Chemistry - How can the formula of WD-40 remain a trade secret?

Solution 1:

"How can it remain secret?". Trivial answer is - it can't (it isn't).

WD40 is a Fast Moving Consumer Good (FMCG). It is also a reasonably cheap product - as an industrial chemist this suggests at least two things to me:

  1. It doesn't contain anything rare or expensive
  2. It isn't difficult to manufacture

As an ex-petroleum chemical analyst, with access to a reasonably complete lab, checks to do :

  • Get the Safety Data Sheet (below is composite information from a number of WD-40 Penetrant SDS)

    cas %

  • 64742-47-8 50-70 isoparaffins petroleum hydrotreated HFP

    64742-56-9 30-35 paraffinic distillate, light, solvent-dewaxed

    61789-86-4 <5 calcium petroleum sulfonate

    111-76-2 1-3 ethylene glycol monobutyl ether

    Not Available 1 fragrance

  • Check the SDS info using physical/chemical testing If you have the gear available : Density Distillation FTIR GC (GC-MS if you have it) AAS/ICP - metals (ICP multielement would be best) CHOSNP analysis for hetero atoms

  • Rebuild the product from data. Check to see if it performs the same.

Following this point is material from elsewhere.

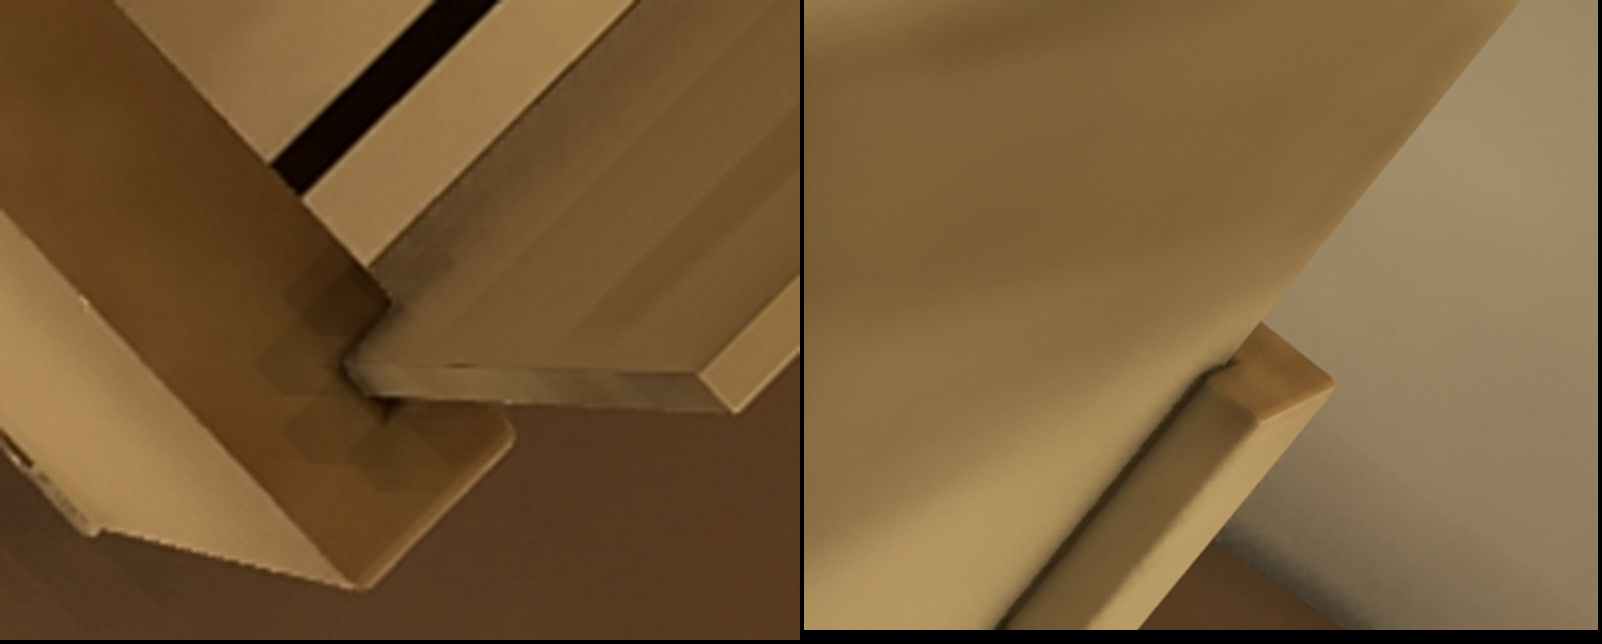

  • Improve on the product (believe me - WD-40 is NOT the be all and end all of penetrating oils - technology has improved since its formulation).

Solution 2:

A fundamental problem in analytical chemistry is that we never analyze a complete unknown mixture simply because of time and money constraints. Finding each and every component of a complex unknown mixture is quite impossible. NMR is good for pure compounds only, mass spectrometer is "blind" to several analytes because they do not ionize very well. It is unable to distinguish the masses of isomers. You may ask what can't we make synthetic gasoline? The reason is that it literally contains thousand and thousands of compounds and people are even discovering more by using million dollar Fourier transform ion cyclotron resonance mass spectrometers. So back to the question, is it worth analyzing a completely unknown mixture?